Il sait qu’il ne pourra affronter le monstre seul. Aussi va -t-il faire appel à de l’aide extérieur: celle d’Athéna, la très rusée déesse de la guerre et de la justice: Athéna est présente au combat, mais n’y participe qu’indirectement; son aide vient de l’outil qu’elle offre à Persée: cet outil, c’est un bouclier d’argent, tellement poli qu’il peut servir de miroir. Athéna le place entre Persée et Méduse de telle manière que Persée n’a pas besoin de regarder son ennemi en face, et que Méduse se pétrifie en découvrant son propre reflet dans le bouclier. Persée peut alors la décapiter sans danger. Le bouclier-miroir aura été l’outil stratégique de détournement qui aura permis à Persée de sortir vainqueur.
Si Méduse est vaincue, souvenons nous néanmoins qu’elle garde ses pouvoirs au-delà de la mort: sa tête sera utilisée par suite par Persée pour pétrifier de nouveaux ennemis. Mais ceci est une autre histoire. …
Un résumé: nous avons 4 instances en présence dans le combat :
Un héros: Persée
le monstre ennemi: Méduse
la présence amie: Athéna
l’outil de ruse: le bouclier d’argent, symbole de la stratégie du détour.
Mais alors, en quoi ce mythe de Persée nous sert il aujourd’hui?
C’est qu’il est en tous points transposable à l’art-thérapie; ce sont les mêmes acteurs en présence:
- le héros = vous
- le monstre = le monde mal portant, ce qui fait mal, qui fait peur, rend malade, que cela vienne de l’extérieur ou de l’intérieur
- la présence amie: l’art-thérapeute, compagnon de voyage
- et surtout, l’outil stratégique de détour: ce sera le processus de création artistique.
Alors, je vous propose une petite expérience et vous invite à fermer les yeux pour faire un petit voyage intérieur…imaginez: silence le lieu de l’action:
…vous êtes dans un atelier d’artiste: des outils, des pots, des bouteilles, des couleurs, des taches, des coulures, des chiffons, des odeurs; de colle, d’huile de lin , de terre, de plâtre…
Imaginez:
une personne est présente avec vous dans cet atelier: cette personne c’est l’art-thérapeute, votre compagnon de voyage. Elle a disposé au mur une immense feuille de papier blanc et posé sur une table une assiette remplie de peinture noire. Elle vous tend un gros pinceau enduit de cette peinture noire: elle vous invite à vous en saisir et déposer des traces de peintures sur la feuille, comme ça vient. Alors, vous vous mettez en mouvement: vous vous approchez de la feuille, vous tendez le bras et appuyez le pinceau sur la feuille; une première trace apparait. Puis, vous continuez: vous élargissez un peu votre geste vers la gauche par exemple, et tracez une ligne ; vous observez comment la trace suit le mouvement de votre bras; vous sentez le glissement du pinceau sur le papier, l’onctuosité et la douceur de la peinture qui se dépose peu à peu. Déjà une forme commence à s’inscrire sur la feuille.

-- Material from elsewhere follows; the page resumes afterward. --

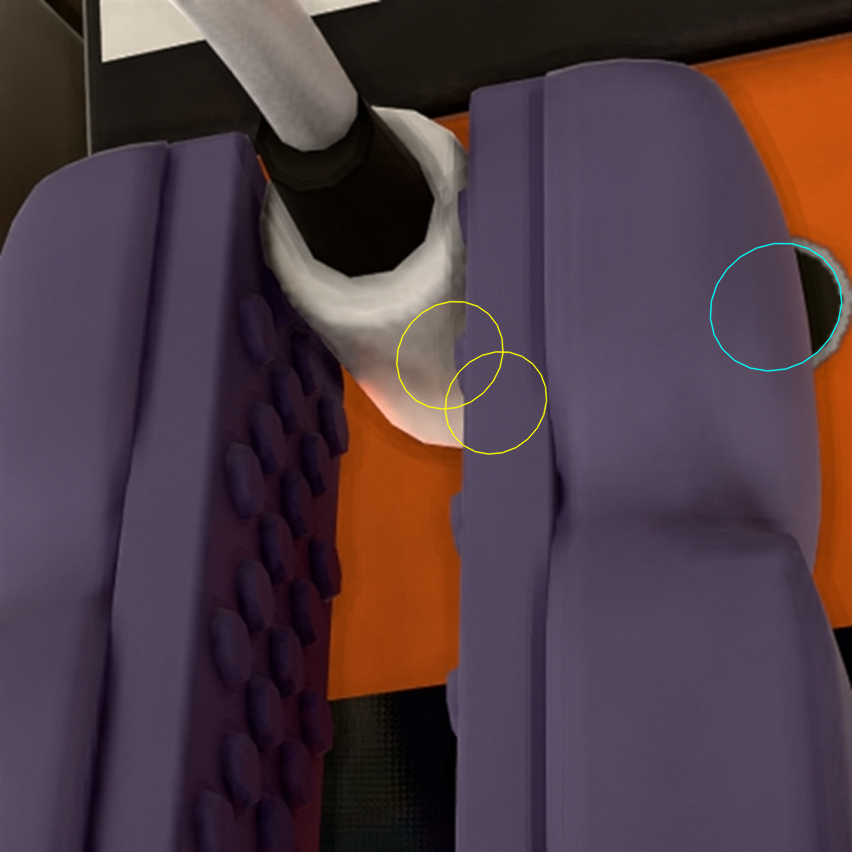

Puis vous rechargez le pinceau avec la peinture dans l’assiette: vous patouillez, vous jouez à tourner le pinceau et vous laissez porter par la sensualité de la matière, sa fluidité, son élasticité, sa viscosité; observez aussi la profondeur du noir, son velouté, son opacité…

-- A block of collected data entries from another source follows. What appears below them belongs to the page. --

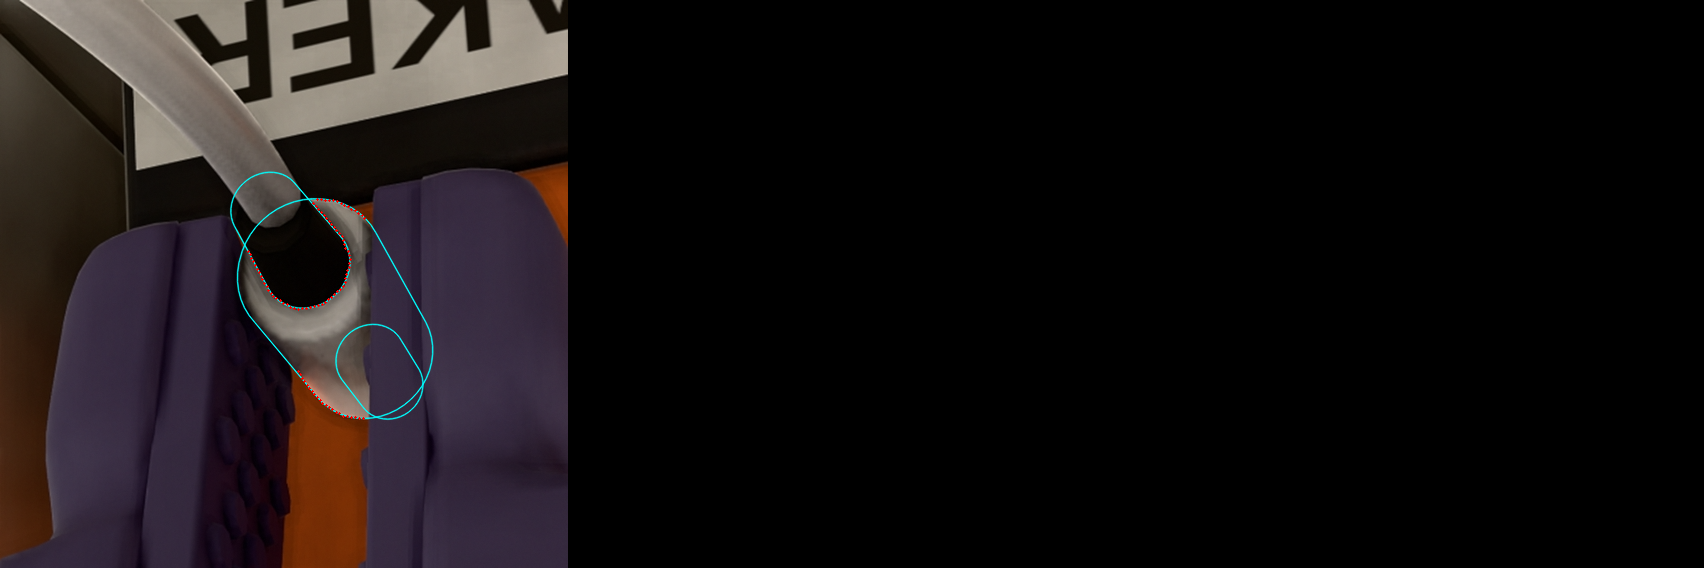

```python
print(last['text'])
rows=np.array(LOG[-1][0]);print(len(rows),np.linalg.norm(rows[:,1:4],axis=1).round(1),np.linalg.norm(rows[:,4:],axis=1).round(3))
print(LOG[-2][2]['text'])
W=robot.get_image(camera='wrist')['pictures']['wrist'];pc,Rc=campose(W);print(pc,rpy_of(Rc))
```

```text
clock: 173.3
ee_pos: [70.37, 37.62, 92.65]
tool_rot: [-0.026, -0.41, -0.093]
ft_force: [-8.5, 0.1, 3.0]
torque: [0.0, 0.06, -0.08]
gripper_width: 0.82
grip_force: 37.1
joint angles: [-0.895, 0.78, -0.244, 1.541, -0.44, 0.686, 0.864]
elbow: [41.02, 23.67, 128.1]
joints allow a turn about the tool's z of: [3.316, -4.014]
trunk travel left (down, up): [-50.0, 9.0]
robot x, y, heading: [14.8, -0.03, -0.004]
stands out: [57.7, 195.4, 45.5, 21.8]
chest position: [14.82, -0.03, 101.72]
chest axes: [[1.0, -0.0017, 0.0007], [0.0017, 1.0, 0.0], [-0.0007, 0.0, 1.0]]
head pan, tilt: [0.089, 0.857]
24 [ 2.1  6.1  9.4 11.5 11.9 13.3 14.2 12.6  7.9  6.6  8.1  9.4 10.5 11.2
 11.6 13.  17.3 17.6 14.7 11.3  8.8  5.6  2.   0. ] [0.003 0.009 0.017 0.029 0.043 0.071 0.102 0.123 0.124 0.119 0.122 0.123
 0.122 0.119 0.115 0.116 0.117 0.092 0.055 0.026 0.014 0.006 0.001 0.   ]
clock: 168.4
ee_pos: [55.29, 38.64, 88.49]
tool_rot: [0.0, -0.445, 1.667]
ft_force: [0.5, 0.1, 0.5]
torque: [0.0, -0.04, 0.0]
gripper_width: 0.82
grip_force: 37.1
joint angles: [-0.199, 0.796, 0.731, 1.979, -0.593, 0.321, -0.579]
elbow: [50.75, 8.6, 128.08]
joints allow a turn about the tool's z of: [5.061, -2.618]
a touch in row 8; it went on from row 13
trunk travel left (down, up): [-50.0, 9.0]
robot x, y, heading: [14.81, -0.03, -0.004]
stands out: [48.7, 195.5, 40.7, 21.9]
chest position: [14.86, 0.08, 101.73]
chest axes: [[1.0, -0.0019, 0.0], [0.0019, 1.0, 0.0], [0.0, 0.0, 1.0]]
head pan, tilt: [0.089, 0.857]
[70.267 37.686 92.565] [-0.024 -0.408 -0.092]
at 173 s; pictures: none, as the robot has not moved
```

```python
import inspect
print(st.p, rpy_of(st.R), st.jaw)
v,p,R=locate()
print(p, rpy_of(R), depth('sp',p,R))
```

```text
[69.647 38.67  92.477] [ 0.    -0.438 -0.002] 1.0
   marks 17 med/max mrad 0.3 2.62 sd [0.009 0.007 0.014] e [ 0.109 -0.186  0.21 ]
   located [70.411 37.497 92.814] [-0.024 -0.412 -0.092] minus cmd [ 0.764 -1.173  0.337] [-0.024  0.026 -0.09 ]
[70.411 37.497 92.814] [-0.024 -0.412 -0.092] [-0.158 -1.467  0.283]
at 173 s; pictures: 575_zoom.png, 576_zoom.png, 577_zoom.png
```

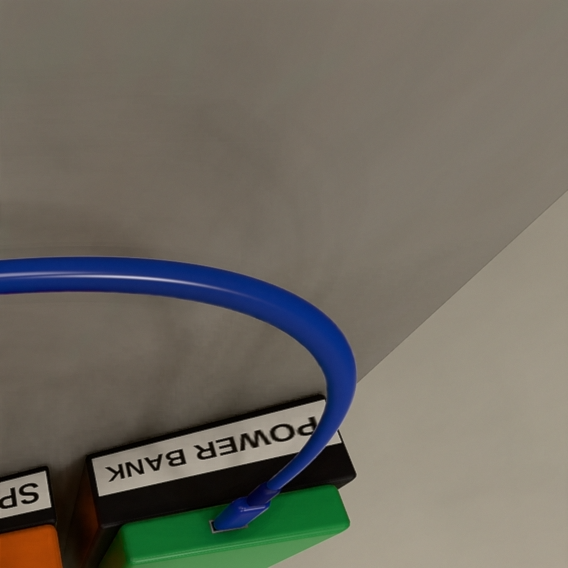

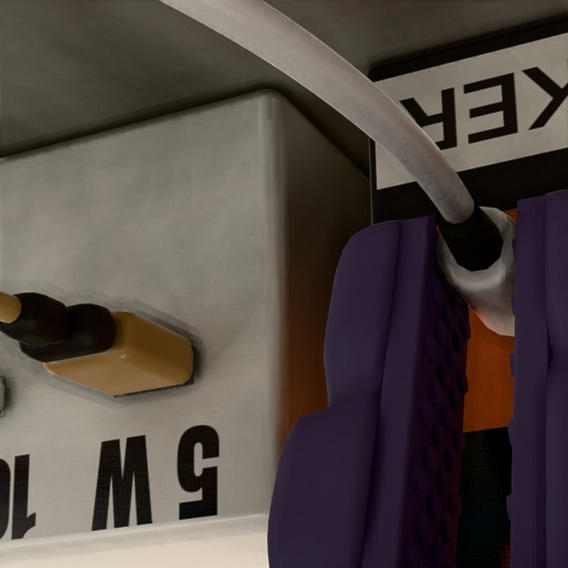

Et vous poursuivez, comme ça vient la première trace posée. Surtout ne réfléchissez pas; délestez vous de toute intention; laissez seuls votre main et votre bras vous guider.

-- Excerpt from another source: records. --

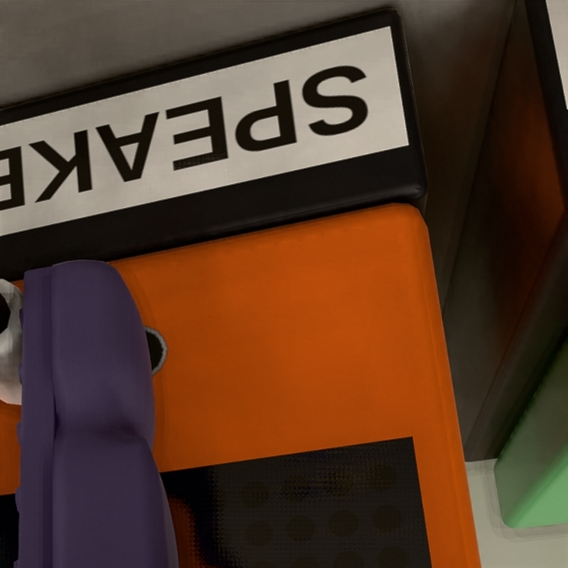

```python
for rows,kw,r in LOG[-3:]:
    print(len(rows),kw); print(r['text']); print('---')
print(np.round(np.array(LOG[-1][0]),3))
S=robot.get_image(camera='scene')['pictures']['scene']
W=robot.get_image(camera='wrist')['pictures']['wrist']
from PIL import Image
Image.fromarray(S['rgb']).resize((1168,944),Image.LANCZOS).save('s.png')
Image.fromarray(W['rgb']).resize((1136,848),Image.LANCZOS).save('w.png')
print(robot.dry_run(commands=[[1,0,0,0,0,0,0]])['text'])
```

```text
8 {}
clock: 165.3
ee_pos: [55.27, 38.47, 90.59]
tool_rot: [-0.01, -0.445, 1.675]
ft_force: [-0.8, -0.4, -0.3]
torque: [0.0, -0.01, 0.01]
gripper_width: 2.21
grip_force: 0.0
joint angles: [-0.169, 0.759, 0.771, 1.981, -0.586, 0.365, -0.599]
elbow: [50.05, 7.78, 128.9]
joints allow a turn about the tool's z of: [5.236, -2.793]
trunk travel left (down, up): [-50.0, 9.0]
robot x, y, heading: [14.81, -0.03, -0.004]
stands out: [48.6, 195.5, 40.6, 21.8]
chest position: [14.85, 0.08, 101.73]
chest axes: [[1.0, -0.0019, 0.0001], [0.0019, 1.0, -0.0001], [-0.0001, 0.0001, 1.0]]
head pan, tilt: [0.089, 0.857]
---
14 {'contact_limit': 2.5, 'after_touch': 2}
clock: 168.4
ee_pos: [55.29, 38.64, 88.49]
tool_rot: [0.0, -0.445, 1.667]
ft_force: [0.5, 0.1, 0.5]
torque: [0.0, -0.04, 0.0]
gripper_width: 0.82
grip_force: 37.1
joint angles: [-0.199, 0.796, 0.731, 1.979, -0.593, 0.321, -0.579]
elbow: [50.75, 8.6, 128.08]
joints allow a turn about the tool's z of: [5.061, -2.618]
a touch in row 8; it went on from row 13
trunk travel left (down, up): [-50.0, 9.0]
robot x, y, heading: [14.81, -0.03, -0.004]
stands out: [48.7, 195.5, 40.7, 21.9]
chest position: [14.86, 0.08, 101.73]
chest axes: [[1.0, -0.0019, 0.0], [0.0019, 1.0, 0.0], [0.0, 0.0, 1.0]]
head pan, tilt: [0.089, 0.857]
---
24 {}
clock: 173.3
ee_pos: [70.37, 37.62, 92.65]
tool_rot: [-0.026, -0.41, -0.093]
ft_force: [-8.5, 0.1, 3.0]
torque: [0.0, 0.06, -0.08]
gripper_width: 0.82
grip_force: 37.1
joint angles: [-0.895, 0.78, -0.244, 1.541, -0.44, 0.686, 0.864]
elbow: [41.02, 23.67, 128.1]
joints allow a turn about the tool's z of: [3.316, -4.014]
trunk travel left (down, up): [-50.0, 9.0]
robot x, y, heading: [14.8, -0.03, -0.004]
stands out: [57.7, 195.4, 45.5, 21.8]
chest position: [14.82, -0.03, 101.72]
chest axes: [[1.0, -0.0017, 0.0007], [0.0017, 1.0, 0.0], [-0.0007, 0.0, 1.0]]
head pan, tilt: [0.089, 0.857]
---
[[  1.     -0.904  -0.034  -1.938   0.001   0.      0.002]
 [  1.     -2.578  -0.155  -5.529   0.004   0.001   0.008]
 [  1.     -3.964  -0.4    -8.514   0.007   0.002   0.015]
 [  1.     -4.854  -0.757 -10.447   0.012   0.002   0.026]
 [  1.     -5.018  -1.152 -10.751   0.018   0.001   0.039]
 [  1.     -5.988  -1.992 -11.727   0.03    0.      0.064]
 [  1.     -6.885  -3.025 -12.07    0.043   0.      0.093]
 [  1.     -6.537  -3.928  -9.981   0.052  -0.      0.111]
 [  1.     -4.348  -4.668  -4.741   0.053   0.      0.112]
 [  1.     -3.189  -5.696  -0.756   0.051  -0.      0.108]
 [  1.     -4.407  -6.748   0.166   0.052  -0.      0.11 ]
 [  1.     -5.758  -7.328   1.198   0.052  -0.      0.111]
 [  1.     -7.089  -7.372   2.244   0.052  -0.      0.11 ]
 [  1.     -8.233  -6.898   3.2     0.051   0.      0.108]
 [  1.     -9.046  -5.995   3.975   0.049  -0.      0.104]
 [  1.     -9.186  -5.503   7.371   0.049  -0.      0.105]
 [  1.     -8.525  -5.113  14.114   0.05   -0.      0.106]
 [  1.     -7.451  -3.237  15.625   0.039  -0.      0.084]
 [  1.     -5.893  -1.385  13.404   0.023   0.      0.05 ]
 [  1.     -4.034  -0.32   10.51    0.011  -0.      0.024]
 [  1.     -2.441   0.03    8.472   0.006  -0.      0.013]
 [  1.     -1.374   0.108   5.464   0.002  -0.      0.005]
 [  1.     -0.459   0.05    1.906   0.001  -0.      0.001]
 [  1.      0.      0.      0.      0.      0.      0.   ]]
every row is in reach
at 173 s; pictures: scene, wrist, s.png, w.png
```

Peu à peu votre feuille se rempli de traces, de signes peut-être étranges.
Posez votre pinceau et reculez vous un peu. silence..
Observez maintenant votre production: comment est rempli l’espace de la feuille: regardez les lignes; les droites, les courbes, les points de croisement; les traits pleins, ceux qui se vident, les épaisseurs, les coups de brosse plus fins…observez chaque détail: c’est là que tout se joue: dans cette observation et la découverte de détails qui vont s’avérer précieux.
Rouvrir les yeux.
En art-thérapie, ce sont à nouveau quatre éléments successifs qui constituent le mouvement de résistance:
- la forme que vous avez réalisée,
- son observation minutieuse
- le ressenti qui s’y rattache, au plus profond de vous même,
- puis la forme suivante inspirée par ce ressenti et les nouvelles consignes de l’art-thérapeute.
C’est ainsi que vous entrez petit à petit dans un mouvement inédit: celui de processus de création. Et c’est ce processus qui devient une médiation entre vous et le monde, c’est lui le bouclier d’Athéna, c’est lui la stratégie du détour.
Car comme vous l’avez constaté, il n’y a pas de message direct, pas d’expression intentionnelle, pour dire: « je suis triste », ou « je peins mon cancer », par exemple. L’art ici ne s’intéresse pas au fond, mais à la forme. Au cours du processus, les formes que vous créez deviendront à la fois plus en plus complexes et plus présentes.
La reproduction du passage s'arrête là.